Apolytikion for a Martyr in Fourth Tone
Thy Martyr, O Lord, in his courageous contest for Thee received the prize of the crowns of incorruption and life from Thee, our immortal God. For since he possessed Thy strength, he cast down the tyrants and wholly destroyed the demons' strengthless presumption. O Christ God, by his prayers, save our souls, since Thou art merciful.
The following is the Kontakion and Oikos 1 (taken from: http://sfantulioancelnou.8k.ro/acatistul.html) from the Akathist of St. John the New. The text is in Romanian, so if anyone is able to translate it, please do so:

Condacul 1:
Aparatorul si sprijinitorul crestinatatii, impotrivitorului si surpatorului paganatatii, mucenicului celui de curand aratat, ostasului lui Hristos celui adevarat, care ca un soare Bisericii rasaritului a stralucit si pe credinciosi de veselie i-a umplut, toti acum din suflet cantari de multumire si de lauda sa-i aducem, si cu dorire sa-i cantam: Bucura-te Sfinte Ioane, mare mucenice a lui Hristos!

Icosul 1:
Ingerilor iubita si placuta a fost si mai inainte de patimire, vietuirea ta, purtatorule de chinuri al lui Hristos, Ioane. Caci cu trup material imbracat fiind, viata ingereasca pe pamant ai vietuit, cu milostenii si cu neincetate rugaciuni, apoi si cu chinuri. entru aceasta noi, dupa vrednicie, aceste laude aducem tie:
Bucura-te, ca prin postirile si rugaciunile tale cele necontenite, ingerilor te-ai asemanat;
Bucura-te, ca prin milosteniile si lacrimile tale pe demoni i-ai infricosat;
Bucura-te, ca pe cei intristati i-ai mangaiat;
Bucura-te, ca pe cei bolnavi i-ai ajutat;
Bucura-te, ca in trup muritor te-ai aratat inger pamantesc;
Bucura-te, caci cu mintea ai fost om ceresc;
Bucura-te, ca din parinti binecredinciosi ai rasarit;
Bucura-te, ca dreapta credinta pana la sfarsit ai pazit;
Bucura-te, ca din cetatea vestita Trapezunda ai iesit;
Bucura-te, ca prin toate faptele bune desavarsit te-ai impodobit;
Bucura-te, ca pe mare, negutator iscusit ai fost;
Bucura-te, ca negutatoria sufletului bine ai chibzuit;
Bucura-te Sfinte Ioane, mare mucenice al lui Hristos!
  
St.

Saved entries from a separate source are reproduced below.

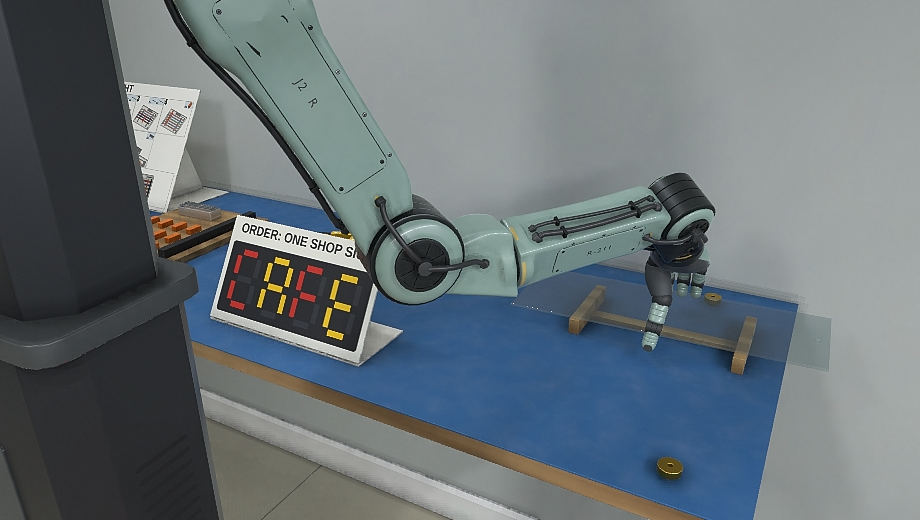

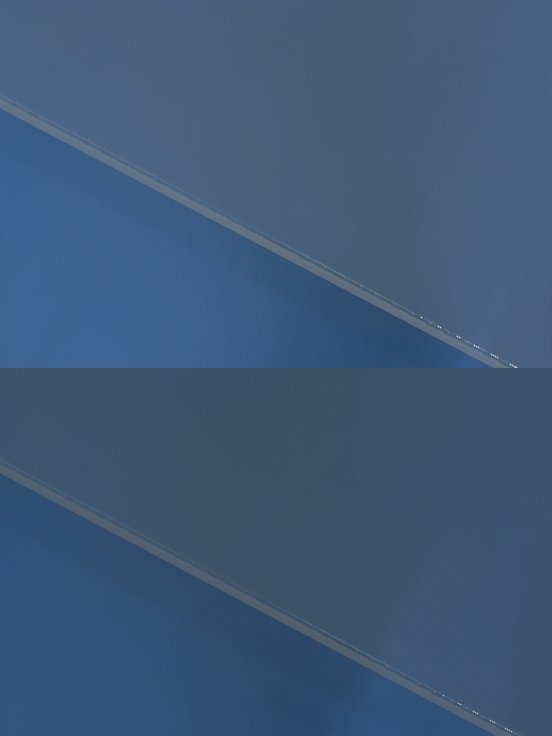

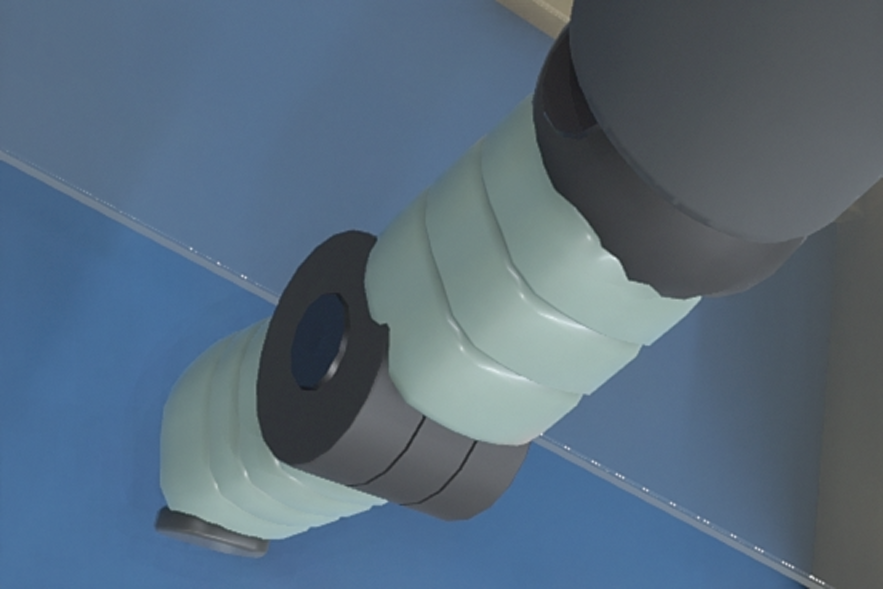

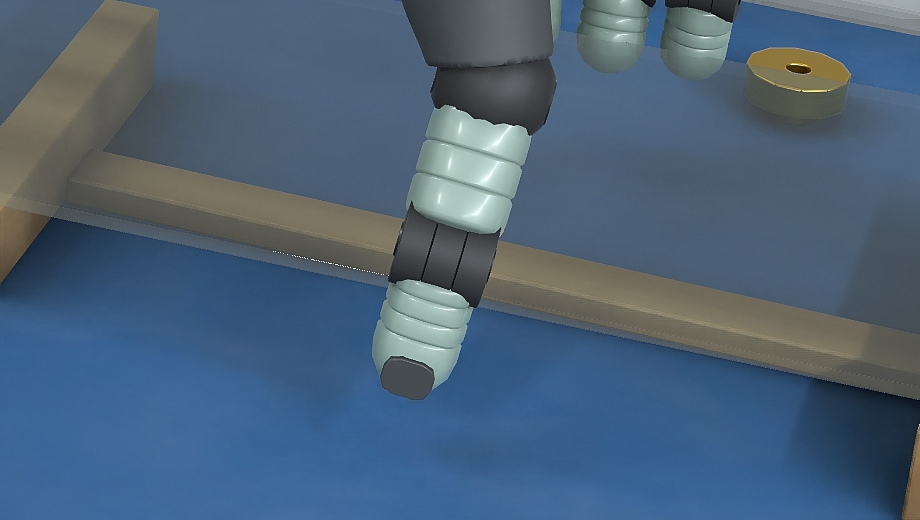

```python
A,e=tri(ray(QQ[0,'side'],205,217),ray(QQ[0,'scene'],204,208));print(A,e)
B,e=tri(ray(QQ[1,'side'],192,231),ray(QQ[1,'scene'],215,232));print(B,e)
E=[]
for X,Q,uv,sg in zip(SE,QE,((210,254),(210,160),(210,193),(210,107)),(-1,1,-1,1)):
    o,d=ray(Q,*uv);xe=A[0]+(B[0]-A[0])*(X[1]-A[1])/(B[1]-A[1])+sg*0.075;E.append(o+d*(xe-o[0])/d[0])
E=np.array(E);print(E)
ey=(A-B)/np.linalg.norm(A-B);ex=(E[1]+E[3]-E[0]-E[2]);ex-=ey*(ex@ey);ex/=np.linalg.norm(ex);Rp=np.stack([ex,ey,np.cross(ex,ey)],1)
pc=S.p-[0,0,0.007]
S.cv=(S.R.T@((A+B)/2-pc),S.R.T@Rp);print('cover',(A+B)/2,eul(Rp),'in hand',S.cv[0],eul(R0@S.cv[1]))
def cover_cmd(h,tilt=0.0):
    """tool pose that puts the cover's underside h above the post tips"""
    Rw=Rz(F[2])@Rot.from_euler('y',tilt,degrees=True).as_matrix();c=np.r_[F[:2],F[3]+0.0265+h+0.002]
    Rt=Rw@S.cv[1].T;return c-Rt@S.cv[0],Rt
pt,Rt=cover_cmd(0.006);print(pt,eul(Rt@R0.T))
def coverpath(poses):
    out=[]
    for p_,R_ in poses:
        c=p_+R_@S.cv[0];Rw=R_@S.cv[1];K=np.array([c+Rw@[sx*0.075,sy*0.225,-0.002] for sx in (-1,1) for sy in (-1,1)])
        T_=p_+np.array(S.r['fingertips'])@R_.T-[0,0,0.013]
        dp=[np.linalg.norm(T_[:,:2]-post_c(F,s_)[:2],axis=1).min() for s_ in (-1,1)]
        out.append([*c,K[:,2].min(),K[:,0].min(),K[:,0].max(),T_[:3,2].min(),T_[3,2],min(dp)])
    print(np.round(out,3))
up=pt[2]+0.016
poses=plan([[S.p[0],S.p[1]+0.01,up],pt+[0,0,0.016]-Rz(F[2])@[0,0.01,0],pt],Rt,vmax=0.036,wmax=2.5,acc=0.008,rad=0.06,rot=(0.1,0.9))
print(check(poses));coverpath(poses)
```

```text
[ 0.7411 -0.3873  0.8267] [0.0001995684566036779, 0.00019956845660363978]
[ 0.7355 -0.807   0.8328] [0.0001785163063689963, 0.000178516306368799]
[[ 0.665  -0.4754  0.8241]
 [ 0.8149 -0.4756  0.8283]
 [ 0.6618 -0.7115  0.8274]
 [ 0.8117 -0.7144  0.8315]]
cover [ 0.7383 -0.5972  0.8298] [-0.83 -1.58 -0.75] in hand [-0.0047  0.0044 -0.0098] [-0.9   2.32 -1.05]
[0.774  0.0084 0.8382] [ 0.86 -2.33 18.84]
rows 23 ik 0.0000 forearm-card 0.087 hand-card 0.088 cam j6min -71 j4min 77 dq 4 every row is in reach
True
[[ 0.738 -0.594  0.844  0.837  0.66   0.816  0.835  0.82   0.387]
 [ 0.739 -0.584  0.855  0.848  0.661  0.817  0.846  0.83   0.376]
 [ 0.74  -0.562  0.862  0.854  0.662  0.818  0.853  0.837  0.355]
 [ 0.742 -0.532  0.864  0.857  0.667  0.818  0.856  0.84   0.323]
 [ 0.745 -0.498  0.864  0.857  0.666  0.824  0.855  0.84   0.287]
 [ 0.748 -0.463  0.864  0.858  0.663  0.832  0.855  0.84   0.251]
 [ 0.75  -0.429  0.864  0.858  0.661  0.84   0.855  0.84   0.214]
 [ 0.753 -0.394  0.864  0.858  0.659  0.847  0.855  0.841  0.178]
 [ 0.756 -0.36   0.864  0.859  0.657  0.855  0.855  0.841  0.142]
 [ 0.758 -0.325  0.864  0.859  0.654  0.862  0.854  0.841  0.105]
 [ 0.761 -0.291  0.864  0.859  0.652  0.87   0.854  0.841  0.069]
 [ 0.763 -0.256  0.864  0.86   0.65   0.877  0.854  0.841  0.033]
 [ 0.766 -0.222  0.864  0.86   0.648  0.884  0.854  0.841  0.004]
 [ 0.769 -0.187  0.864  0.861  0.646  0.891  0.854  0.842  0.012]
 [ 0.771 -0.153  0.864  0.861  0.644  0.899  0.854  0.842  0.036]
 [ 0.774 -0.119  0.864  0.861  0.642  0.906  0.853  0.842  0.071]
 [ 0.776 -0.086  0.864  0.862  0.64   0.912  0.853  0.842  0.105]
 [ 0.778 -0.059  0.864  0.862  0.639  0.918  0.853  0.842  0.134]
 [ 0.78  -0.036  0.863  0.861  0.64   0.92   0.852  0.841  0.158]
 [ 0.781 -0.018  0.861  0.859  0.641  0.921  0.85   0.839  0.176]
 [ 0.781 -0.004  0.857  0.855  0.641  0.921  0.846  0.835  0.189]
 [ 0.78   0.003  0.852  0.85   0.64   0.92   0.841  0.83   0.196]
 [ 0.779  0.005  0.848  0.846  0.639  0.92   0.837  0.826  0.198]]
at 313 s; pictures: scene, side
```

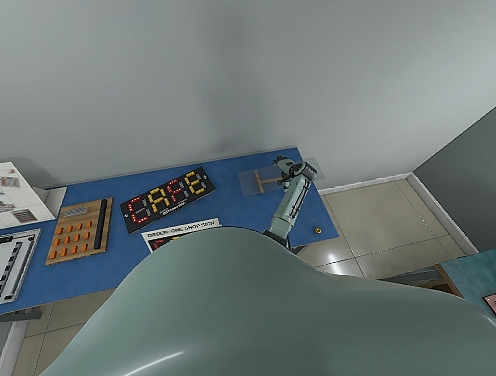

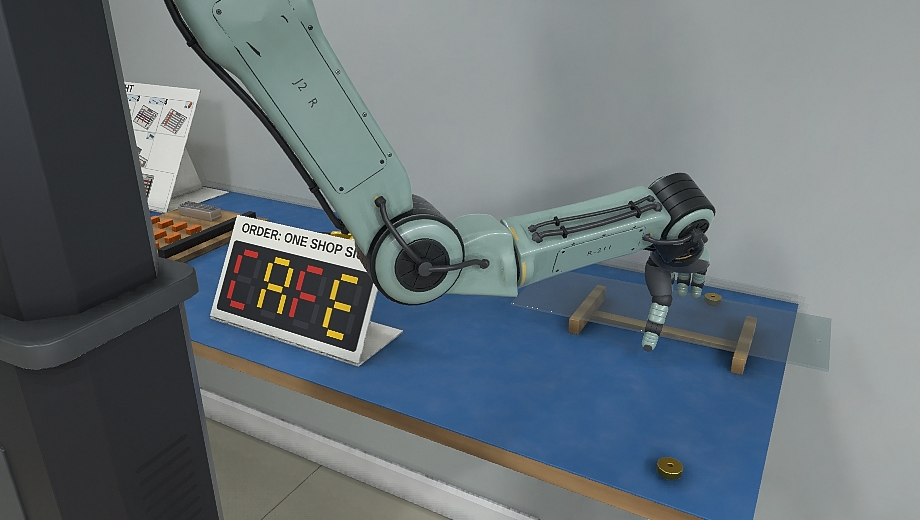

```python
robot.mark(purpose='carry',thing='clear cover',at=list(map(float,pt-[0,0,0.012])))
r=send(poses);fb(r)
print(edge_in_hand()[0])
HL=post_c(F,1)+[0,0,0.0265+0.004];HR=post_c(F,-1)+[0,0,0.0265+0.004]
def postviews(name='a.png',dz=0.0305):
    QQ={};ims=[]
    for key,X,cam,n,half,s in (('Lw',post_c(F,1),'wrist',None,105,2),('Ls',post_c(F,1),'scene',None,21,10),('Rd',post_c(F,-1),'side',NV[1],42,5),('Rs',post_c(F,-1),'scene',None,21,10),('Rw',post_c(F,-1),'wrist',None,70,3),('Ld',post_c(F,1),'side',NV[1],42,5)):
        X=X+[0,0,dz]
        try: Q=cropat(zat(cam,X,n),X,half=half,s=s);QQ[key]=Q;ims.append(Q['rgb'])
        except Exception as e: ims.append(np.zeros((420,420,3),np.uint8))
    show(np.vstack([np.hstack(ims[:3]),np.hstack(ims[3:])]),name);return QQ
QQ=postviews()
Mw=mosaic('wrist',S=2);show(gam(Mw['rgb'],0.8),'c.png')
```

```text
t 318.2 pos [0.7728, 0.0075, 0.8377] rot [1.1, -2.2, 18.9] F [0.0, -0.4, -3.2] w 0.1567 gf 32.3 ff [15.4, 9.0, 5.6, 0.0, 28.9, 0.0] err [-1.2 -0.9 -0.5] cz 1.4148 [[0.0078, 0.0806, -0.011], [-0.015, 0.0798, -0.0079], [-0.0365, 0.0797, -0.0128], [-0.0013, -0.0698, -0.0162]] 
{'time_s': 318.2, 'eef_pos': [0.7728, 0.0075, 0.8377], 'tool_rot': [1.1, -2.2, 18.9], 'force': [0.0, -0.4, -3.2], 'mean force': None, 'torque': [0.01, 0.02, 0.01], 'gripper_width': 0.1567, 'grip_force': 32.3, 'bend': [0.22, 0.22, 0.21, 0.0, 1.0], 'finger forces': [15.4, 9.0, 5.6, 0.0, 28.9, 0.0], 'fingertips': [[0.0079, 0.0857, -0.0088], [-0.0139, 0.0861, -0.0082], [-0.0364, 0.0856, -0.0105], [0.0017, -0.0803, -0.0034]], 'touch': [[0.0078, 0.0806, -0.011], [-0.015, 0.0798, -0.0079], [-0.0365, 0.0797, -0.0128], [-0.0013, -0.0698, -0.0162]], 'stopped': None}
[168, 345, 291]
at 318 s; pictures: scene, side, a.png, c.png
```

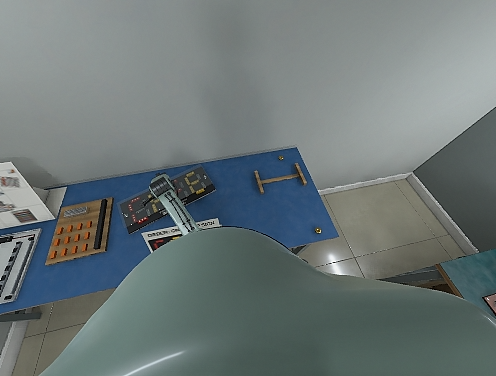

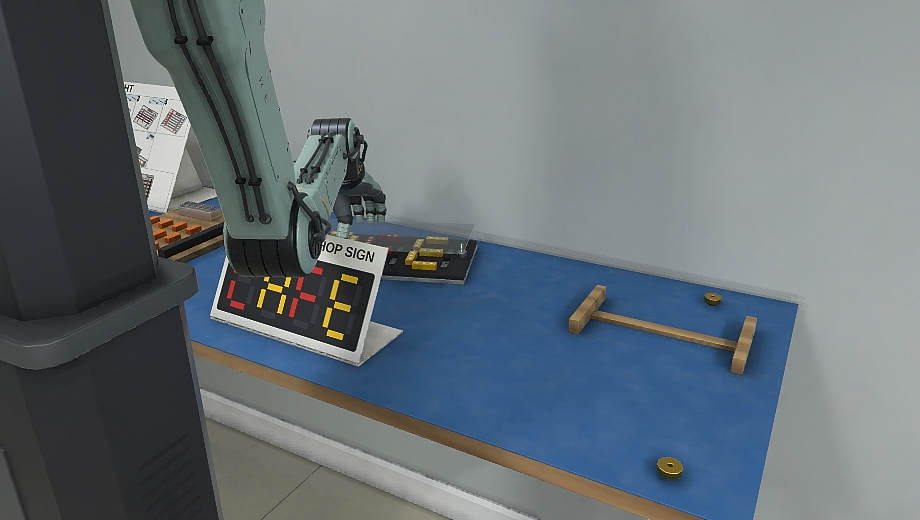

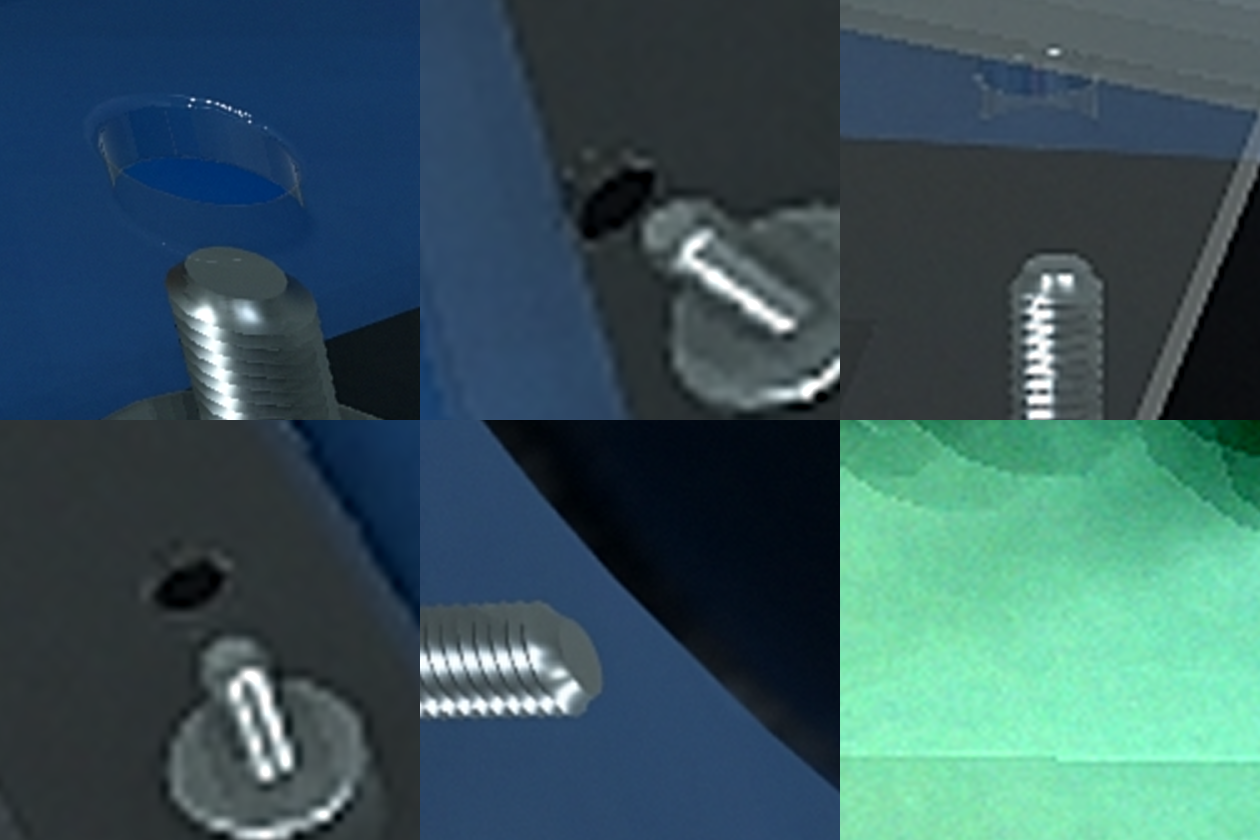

John the New, the Great Martyr of Suceava (http://www.brooklyn-church.org/wp-content/uploads/2011/06/Ioann_soch.jpg)
  
Through the prayers of our Holy Fathers, Lord Jesus Christ our God, have mercy on us and save us! Amen!

1 comment:

James said...

St. John the New of Suceava has nothing to do with Sochi in Russia (Suceava was the capital of the principality of Moldova prior to Iasi and is in southern Bucovina) and nor was he martyred in Belgrade, but Cetatea Alba, which is now the town of Bilhorod-Dnistrovskyi in the Ukraine. I'm sure these were genuine translation errors on the part of whoever wrote this English version of the saint's life but they could do with being corrected.